Sunday, November 11, 2001

First order of business-Angela, if I had to pick one, it would be "A Remark You Made," written by Joe Zawinul and aptly underscored by Jaco Pastorius. I don't have any fun (read: hysterical) links like Helen's tribute to Vanilla Ice and his testicles. [I tried to put a link here to an mp3, but I must not know what I'm doing. Industrious types will find it on their own, on the Heavy Weather album, by Weather Report.]

Onto Helen, who gave me plenty of food for thought-especially on a Sunday, a day when I typically waver between cranky and braindead.

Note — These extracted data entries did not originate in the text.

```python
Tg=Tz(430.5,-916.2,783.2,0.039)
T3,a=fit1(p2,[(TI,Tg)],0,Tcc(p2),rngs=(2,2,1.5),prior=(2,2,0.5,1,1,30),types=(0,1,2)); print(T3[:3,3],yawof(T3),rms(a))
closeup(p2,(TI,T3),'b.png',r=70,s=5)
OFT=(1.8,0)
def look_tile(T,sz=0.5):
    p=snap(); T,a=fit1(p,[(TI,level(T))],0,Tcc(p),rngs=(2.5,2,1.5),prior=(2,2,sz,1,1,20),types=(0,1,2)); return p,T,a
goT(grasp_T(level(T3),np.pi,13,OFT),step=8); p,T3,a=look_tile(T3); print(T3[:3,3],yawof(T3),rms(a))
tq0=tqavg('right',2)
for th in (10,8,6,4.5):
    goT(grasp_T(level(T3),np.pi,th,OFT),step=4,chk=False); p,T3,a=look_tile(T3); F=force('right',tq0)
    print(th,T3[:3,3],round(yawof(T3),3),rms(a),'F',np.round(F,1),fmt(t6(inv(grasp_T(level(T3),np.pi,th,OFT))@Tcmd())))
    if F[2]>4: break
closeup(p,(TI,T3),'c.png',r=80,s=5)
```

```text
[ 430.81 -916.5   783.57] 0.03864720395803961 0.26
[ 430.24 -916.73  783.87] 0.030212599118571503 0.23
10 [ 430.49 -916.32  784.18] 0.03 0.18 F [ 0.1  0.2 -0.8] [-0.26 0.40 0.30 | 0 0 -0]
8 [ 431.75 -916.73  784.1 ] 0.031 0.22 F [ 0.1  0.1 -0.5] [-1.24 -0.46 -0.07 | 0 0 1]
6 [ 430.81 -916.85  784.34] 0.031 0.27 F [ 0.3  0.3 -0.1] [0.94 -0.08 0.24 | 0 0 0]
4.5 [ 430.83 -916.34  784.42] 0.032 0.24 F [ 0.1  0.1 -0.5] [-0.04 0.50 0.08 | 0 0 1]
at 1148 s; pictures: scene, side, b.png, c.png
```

I've been thinking hard about your notion that language wears us, we don't wear it, and I hope I'm close to getting it. At first, I sat puzzled (not new for me), at your idea that "online interaction gives us a (blurry?) snapshot of the way that language uses us." I started thinking about how I form my thoughts when writing. I decided that ultimately, they are formed at the keyboard, and are more or less the same, regardless of whether I'm crafting them on or offline, or for a medium that's on or offline. That's why sticking me in front a new computer renders me useless for a good three days.

So, once I have a thought in my head--and hey, let's not minimize that little success--I taper my language differently because, as we all know, words and thoughts are perceived differently when they look up at us from the paper page in any number of fonts, than they are blaring at us on 640x480 (or whatever it is) glorified light bulb.

Even within the online world, thoughts, meaning, and voice are wrapped within smartass and witty san serif fonts (fishrush and sweet fancy moses come to mind), or serious and informed serif fonts (amaon.com comes to mind). So in that way, I suppose language does wear us--the theme of control comes back into orbit--demanding of us that we conform our thoughts to based on such edicts and the supposed perceptions of others.

But still, I wasn't quite getting it--eh?

So then I went back to what I know best. Motherhood. Specifically, the art and science of creating a human life, which, after all, is the ultimate act of meme propagation. Consider that when you are pregnant, you are said to be forming this child within--but ultimately, the child takes over your form. You are said to give birth and new life to the child, but I contest that every woman is reborn through childbirth. In other words, the life you create creates you, and re-creates you. So, somehow I am getting closer to getting it, by relating this notion of "who wears whom" to what I know best.

So taken this way, yes, we are created by language at least as much as we create it. Right? I like to think that language is under my control to craft and play with any way I want. But then…. Yes, I can accept the possibility that maybe I am more or less under its spell.

Thanks for "making those little hamsters in my head run faster," as one of Chris's readers said recently.